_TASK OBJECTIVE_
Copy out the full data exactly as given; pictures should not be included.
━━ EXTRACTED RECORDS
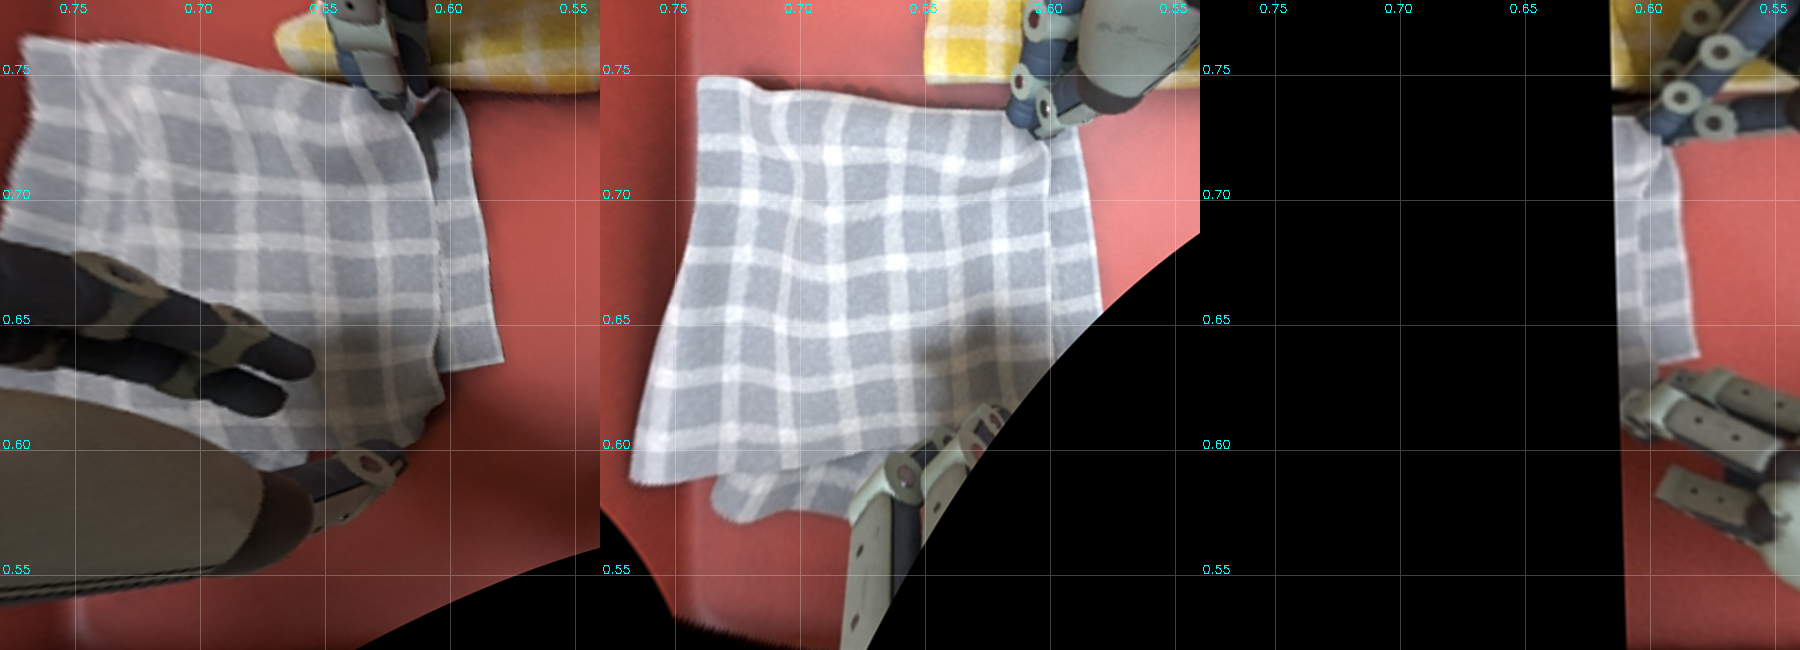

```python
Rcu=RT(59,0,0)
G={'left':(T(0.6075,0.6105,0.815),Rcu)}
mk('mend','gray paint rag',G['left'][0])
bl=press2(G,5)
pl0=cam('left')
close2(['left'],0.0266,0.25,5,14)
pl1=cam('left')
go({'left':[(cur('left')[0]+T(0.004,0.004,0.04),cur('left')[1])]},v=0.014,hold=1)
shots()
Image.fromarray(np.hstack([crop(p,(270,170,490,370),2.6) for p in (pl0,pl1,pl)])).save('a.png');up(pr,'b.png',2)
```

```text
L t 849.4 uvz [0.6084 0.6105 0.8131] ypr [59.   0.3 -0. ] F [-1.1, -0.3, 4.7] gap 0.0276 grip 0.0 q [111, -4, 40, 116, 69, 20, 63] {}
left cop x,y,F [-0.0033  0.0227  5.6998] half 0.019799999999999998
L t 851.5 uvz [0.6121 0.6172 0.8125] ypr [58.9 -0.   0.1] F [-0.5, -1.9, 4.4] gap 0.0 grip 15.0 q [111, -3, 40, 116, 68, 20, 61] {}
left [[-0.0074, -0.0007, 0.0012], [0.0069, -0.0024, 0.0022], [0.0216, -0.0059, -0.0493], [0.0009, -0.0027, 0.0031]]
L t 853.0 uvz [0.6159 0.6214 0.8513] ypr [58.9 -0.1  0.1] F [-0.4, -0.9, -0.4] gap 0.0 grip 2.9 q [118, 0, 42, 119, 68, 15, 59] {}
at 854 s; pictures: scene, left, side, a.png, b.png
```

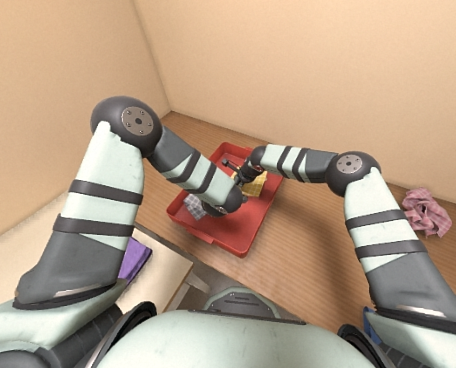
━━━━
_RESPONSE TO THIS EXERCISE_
```python
Rcu=RT(59,0,0)
G={'left':(T(0.6075,0.6105,0.815),Rcu)}
mk('mend','gray paint rag',G['left'][0])
bl=press2(G,5)
pl0=cam('left')
close2(['left'],0.0266,0.25,5,14)
pl1=cam('left')
go({'left':[(cur('left')[0]+T(0.004,0.004,0.04),cur('left')[1])]},v=0.014,hold=1)
shots()
Image.fromarray(np.hstack([crop(p,(270,170,490,370),2.6) for p in (pl0,pl1,pl)])).save('a.png');up(pr,'b.png',2)
```

```text
L t 849.4 uvz [0.6084 0.6105 0.8131] ypr [59.   0.3 -0. ] F [-1.1, -0.3, 4.7] gap 0.0276 grip 0.0 q [111, -4, 40, 116, 69, 20, 63] {}
left cop x,y,F [-0.0033  0.0227  5.6998] half 0.019799999999999998
L t 851.5 uvz [0.6121 0.6172 0.8125] ypr [58.9 -0.   0.1] F [-0.5, -1.9, 4.4] gap 0.0 grip 15.0 q [111, -3, 40, 116, 68, 20, 61] {}
left [[-0.0074, -0.0007, 0.0012], [0.0069, -0.0024, 0.0022], [0.0216, -0.0059, -0.0493], [0.0009, -0.0027, 0.0031]]
L t 853.0 uvz [0.6159 0.6214 0.8513] ypr [58.9 -0.1  0.1] F [-0.4, -0.9, -0.4] gap 0.0 grip 2.9 q [118, 0, 42, 119, 68, 15, 59] {}
at 854 s; pictures: scene, left, side, a.png, b.png
```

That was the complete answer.